Every year, I hope the state tournament lives up to expectations.
After all, I spend three straight days in the gyms of host schools Marshfield and North Bend after five days of frenzied preparation for the special sections we produce, so I hope the tournament is filled with good story lines and great games.
This year, the good — make that great — games were many, right up to championship night, when Blanchet Catholic’s girls used a furious rally to beat Dayton and Dayton’s boys fought off a tough challenge from De La Salle North Catholic to win their third title in six years.
There weren’t any overtime games, but several looked like they might be headed that way. By the end of the weekend, five contests had been decided by three points or fewer and several others were close in the final minute.
There were incredible individual performances. There were great team efforts. There were tears of joy. There were tears of heartbreak.
And there were memories created that will last a lifetime.
One of the great team stories came on the opening day, when Cascade Christian overcame Salem Academy to reach the semifinals while the Challengers’ best player was sitting in a hospital bed after having his appendix removed.
Playing for a teammate often brings out superb efforts, and the same Challengers squad pushed eventual champion Dayton into the fourth quarter in the semifinals.
On a somewhat related note, I wrote a feature for our first section about Cascade Christian coach Brian Morse, who is well-respected from his nearly three decades as a coach. He showed why I regard him so highly during the game against Salem Academy when he asked the officials to stop the action while his team had an advantage on a fast break because one of the Crusaders was injured on the other end of the floor. He didn’t have to do that, and a lot of coaches (though not necessarily the ones here over the weekend) wouldn’t.
The next night, Dayton coach Ron Hop showed why I respect him so much. Morse was trying to get a Cascade Christian player in during the final seconds so he could experience playing in the state tournament and Hop offered to call a timeout.
The tournament was filled with classy coaches and they are two of the best.

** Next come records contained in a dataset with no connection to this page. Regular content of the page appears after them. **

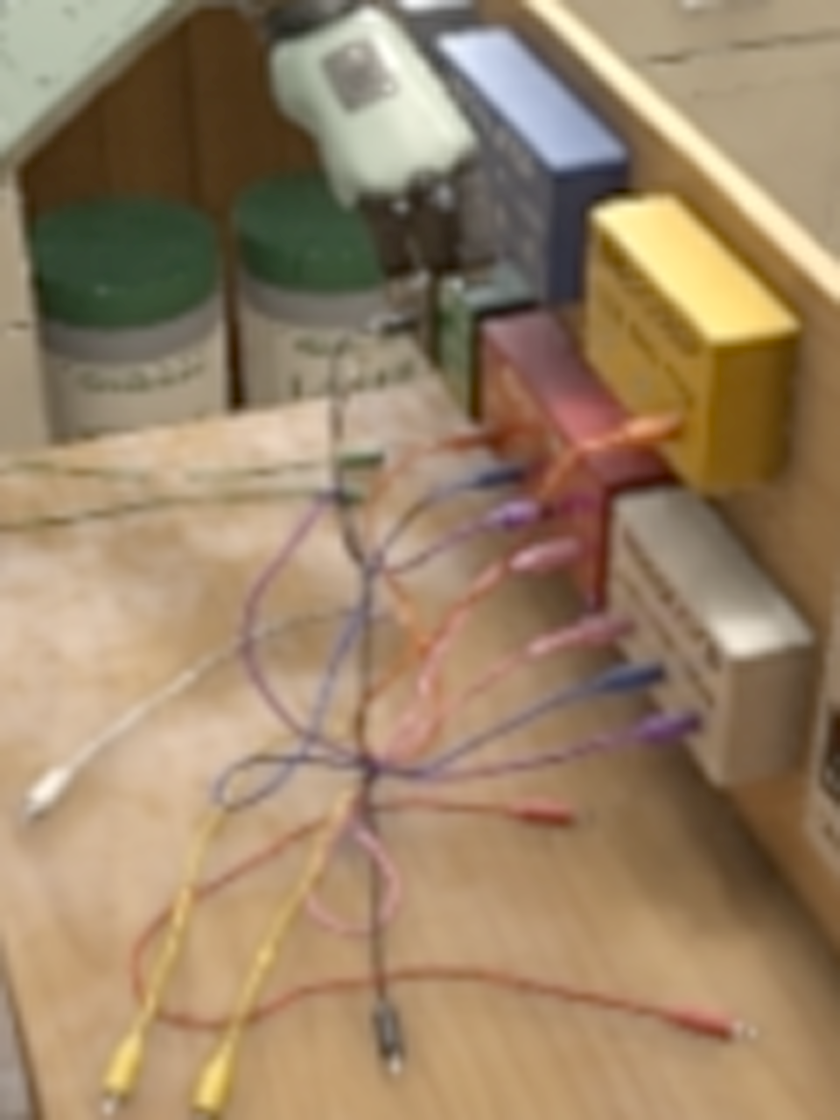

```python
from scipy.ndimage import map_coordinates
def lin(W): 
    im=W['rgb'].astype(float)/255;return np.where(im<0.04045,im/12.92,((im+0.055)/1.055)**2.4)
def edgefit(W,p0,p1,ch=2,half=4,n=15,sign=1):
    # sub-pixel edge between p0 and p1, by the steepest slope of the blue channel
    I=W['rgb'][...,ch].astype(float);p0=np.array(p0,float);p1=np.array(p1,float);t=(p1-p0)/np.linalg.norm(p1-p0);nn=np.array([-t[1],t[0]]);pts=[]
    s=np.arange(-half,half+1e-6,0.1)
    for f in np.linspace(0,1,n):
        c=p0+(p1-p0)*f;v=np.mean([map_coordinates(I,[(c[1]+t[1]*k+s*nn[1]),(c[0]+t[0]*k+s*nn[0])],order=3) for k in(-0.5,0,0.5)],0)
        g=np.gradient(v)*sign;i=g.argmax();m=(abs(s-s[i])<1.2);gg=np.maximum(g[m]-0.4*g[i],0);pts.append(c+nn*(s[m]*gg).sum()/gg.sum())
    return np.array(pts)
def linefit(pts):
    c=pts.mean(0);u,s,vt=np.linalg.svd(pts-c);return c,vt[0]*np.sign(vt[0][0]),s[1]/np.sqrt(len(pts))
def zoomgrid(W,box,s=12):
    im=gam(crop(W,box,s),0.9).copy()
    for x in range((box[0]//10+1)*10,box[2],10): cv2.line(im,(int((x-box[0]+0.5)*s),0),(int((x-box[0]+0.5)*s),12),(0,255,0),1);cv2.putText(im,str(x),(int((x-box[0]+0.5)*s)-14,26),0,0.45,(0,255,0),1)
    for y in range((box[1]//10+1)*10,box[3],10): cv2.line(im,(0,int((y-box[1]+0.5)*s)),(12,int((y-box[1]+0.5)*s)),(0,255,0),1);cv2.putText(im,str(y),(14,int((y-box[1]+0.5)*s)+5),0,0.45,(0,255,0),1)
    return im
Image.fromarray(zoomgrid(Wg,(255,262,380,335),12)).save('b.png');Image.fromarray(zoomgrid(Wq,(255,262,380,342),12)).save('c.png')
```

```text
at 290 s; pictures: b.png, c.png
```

I got a pleasant personal surprise during the dinner for the two teams of past participants recognized on championship night.
I knew one of the Coquille players was Kris Klemm, but I didn’t expect to see her parents and brother as well. When I bumped into them, we had a nice visit.
Andy Klemm was one of my favorite teachers and coaches in high school and taught biology classes for all five of my brothers and me. And he and Bits lived in the same neighborhood as we did when our son Michael was born and we loved to stop and visit on walks when we took him out in the stroller before the Klemms moved to the Willamette Valley where they are closer to grandkids.
Randy was a star athlete for the Red Devils who was fortunate enough to play in the state basketball tournament and is a fellow member of Coquille’s Hall of Fame as part a stellar golf team. He’s a school board member in Harrisburg, which is Coquille’s biggest rival for boys sports right now, but that doesn’t take away from the fact that he’s also a great guy.
Of course, the night was for Kris and all her teammates, plus their legendary coach George Johnson. It was a nice honor for those Red Devils and the Mac Hi champions from 1959. Honoring the past teams is one of my favorite parts of the event.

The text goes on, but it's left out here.